One of the toughest parts of being a photographer, she admits, is the intellectual challenges – “It takes time and trust to tell a story and get it right. And to see beyond the obvious.” For Ami, revisiting places and people helps in building layered photographs with more depth.
“What you have to remember as a photographer and frankly, as a journalist is that it’s not about you. The story is not about you and your ego and you taking beautiful images. It’s about the people we’re photographing and the stories we’re telling,” says Ami, adding that when people open up about their lives, how you tread and leave your footprints is important.With a proliferation of photographers and a hunger to get the perfect picture, sometimes,it helps to ask yourself why you are there in the first place and to treat the people you encounter with the dignity they deserve.
There’s been an overt transition from conflict journalism to wildlife, environmental and cultural stories in Ami’s photographic oeuvre. She explains that one reason was the awareness that we are deeply connected to nature and its resources and that there are pivotal issues on which the world’s future is hinged on.

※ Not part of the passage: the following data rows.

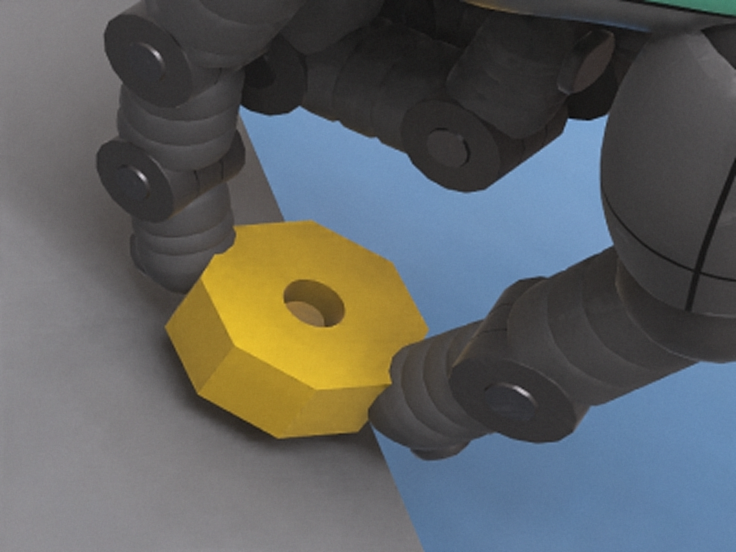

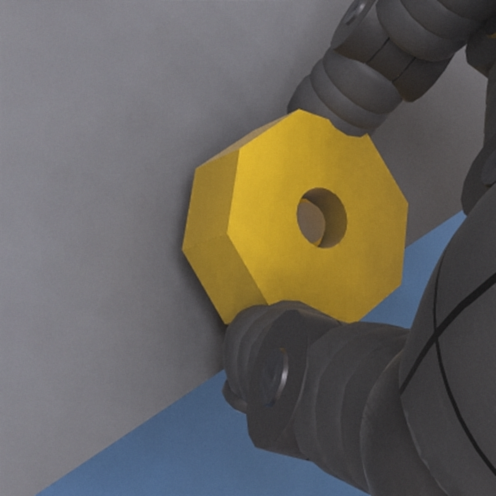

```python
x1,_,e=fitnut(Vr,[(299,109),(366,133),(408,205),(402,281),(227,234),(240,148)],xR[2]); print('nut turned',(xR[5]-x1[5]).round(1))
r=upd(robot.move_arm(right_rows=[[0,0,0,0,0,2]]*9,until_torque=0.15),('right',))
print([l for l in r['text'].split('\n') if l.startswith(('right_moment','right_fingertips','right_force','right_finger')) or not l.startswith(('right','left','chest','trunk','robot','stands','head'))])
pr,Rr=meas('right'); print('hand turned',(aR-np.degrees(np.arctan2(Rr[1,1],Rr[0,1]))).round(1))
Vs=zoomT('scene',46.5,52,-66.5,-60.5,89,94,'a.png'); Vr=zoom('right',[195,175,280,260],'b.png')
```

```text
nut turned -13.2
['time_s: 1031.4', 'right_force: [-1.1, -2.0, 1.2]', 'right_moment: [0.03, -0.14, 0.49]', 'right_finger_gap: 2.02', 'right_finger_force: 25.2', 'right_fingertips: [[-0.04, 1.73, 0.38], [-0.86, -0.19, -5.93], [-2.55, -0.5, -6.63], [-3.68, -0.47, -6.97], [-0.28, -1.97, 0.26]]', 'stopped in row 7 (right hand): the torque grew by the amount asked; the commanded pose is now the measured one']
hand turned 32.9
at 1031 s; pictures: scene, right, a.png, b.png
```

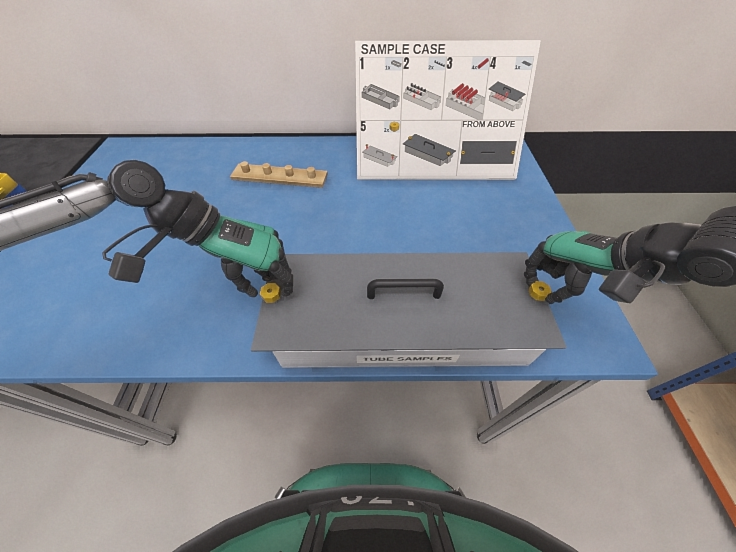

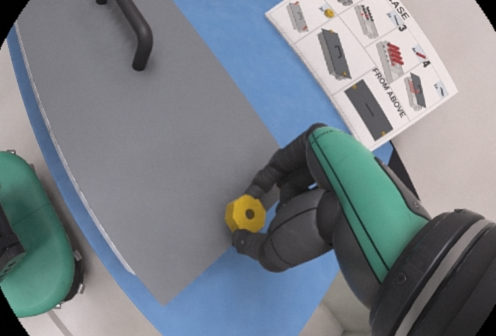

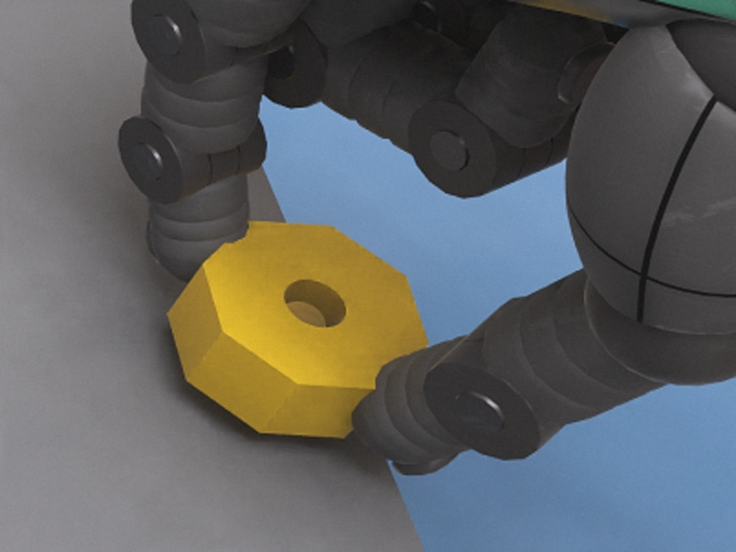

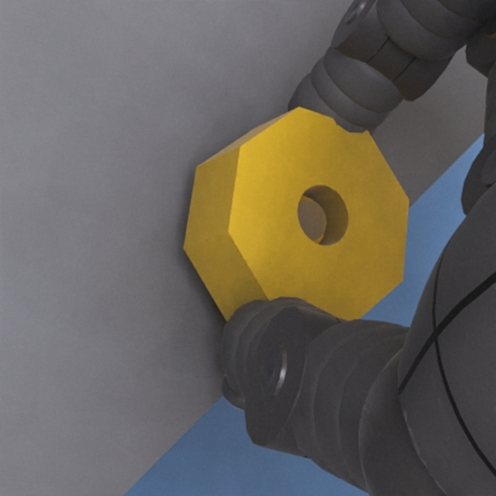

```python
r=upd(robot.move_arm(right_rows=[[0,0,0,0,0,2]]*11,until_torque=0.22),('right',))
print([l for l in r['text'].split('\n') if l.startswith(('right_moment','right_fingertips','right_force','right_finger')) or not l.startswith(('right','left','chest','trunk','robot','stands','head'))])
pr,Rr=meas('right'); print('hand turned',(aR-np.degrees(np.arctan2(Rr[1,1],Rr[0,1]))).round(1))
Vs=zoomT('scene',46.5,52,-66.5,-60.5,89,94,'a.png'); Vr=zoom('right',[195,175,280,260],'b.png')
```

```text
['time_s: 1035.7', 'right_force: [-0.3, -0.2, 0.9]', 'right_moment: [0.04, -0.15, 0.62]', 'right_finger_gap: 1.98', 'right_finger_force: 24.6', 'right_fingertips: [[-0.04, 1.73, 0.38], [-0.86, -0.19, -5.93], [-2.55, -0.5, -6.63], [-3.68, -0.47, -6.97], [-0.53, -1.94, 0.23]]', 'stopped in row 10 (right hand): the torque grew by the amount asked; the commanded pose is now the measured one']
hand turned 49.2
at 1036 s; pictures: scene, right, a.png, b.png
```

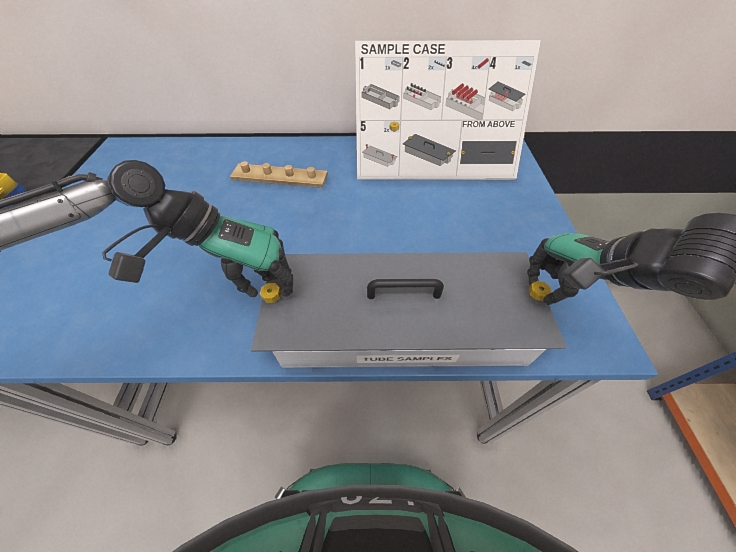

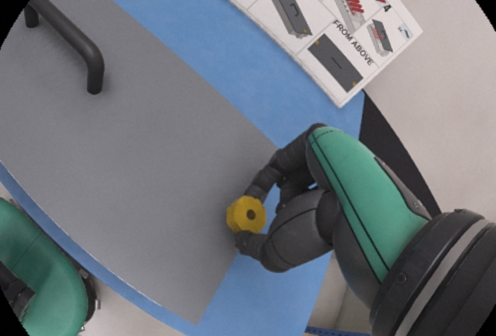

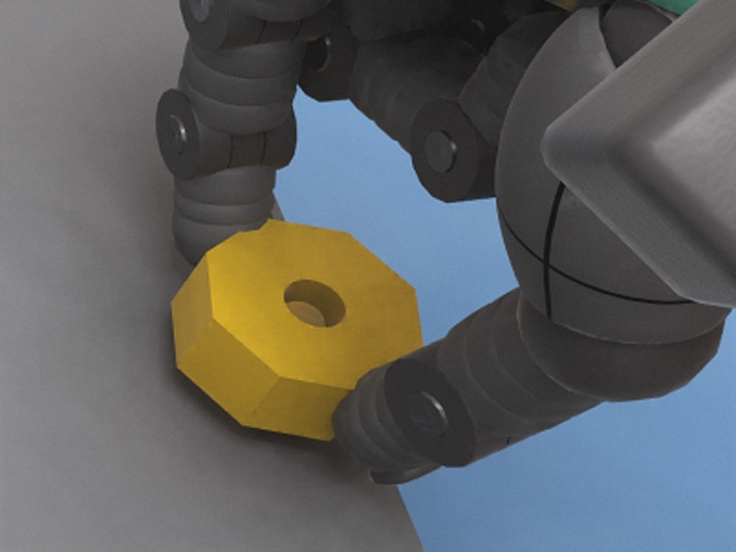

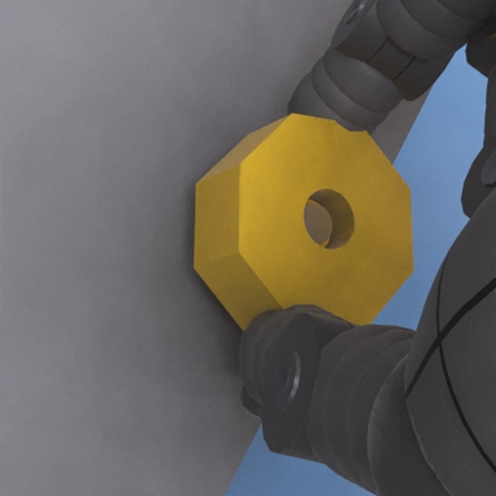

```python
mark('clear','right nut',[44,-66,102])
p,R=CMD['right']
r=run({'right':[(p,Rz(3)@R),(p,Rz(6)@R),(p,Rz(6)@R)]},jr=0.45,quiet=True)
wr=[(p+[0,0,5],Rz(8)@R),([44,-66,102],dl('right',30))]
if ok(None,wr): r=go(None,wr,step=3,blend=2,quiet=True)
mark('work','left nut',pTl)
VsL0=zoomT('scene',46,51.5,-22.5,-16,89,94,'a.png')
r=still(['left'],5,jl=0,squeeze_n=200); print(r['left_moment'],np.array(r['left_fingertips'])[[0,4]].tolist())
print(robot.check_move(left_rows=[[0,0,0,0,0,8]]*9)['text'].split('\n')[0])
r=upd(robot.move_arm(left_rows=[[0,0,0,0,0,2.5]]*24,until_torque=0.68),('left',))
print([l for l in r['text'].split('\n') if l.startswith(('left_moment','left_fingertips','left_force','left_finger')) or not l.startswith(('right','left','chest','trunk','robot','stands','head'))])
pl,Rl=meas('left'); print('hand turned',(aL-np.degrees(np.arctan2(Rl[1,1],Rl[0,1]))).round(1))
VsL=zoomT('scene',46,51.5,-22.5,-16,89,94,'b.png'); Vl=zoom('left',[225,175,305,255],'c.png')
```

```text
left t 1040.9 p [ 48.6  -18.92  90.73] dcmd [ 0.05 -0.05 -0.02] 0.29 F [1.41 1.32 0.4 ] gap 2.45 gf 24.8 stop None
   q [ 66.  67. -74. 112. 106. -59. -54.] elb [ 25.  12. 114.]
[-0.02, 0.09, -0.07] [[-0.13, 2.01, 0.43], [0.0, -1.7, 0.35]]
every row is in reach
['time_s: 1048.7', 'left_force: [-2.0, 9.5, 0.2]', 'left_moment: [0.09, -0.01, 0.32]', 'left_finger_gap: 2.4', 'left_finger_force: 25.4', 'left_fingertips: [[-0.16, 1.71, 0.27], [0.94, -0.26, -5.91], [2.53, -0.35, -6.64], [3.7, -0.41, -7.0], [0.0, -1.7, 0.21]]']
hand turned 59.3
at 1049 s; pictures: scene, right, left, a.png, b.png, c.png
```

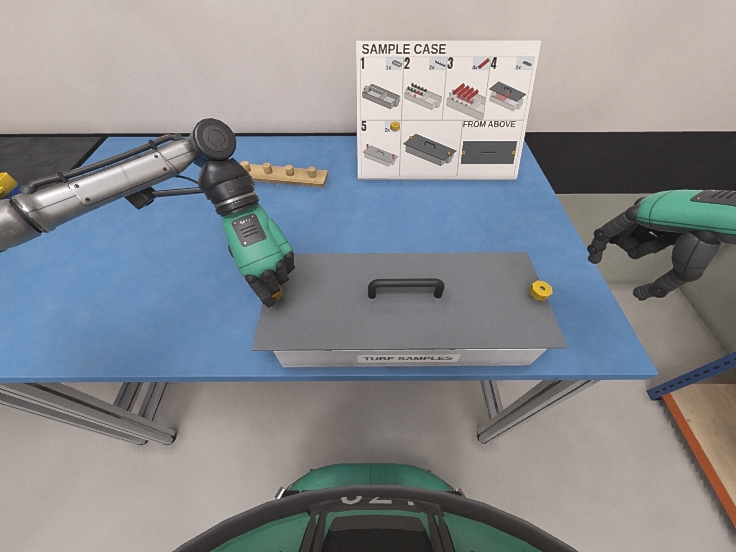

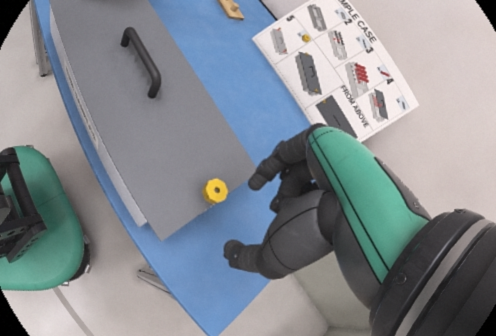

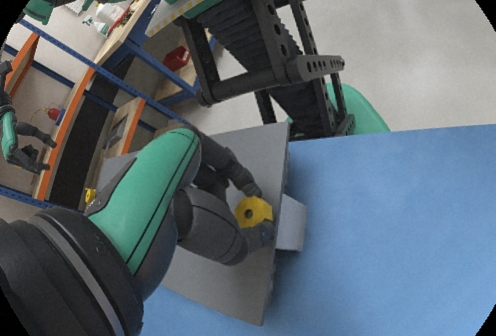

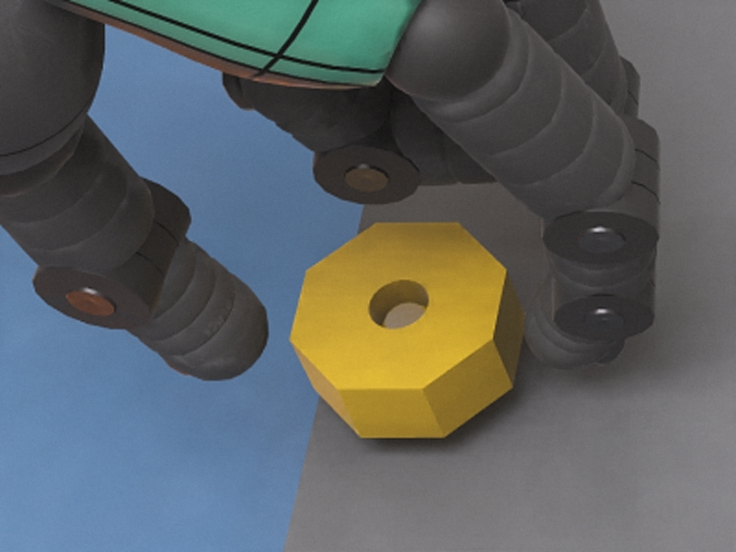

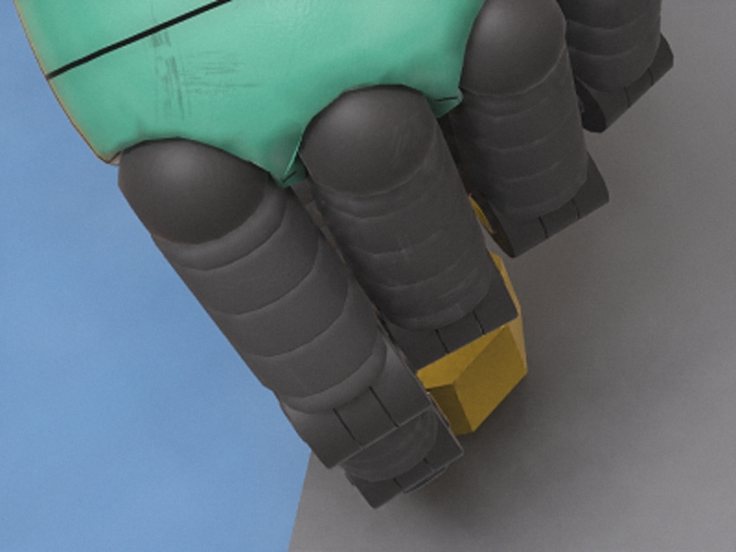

Another was the shared humanity which is all too easy to overlook when caught up with the despair of the world.
“I think we need to remember there is so much more that unifies us than divides us. And that’s the message I really want to send out,” she muses. “No matter where I go – even at the darkest places – I see that people are good. In that sense, journalism is a dangerous place because we can end up polarising people more and in my own country, I’m watching that happen right now and it makes me sad. People for the most part, all want the same thing. It’s important to remember we have more in common with each other than divides us. And I really want the images to speak to that.”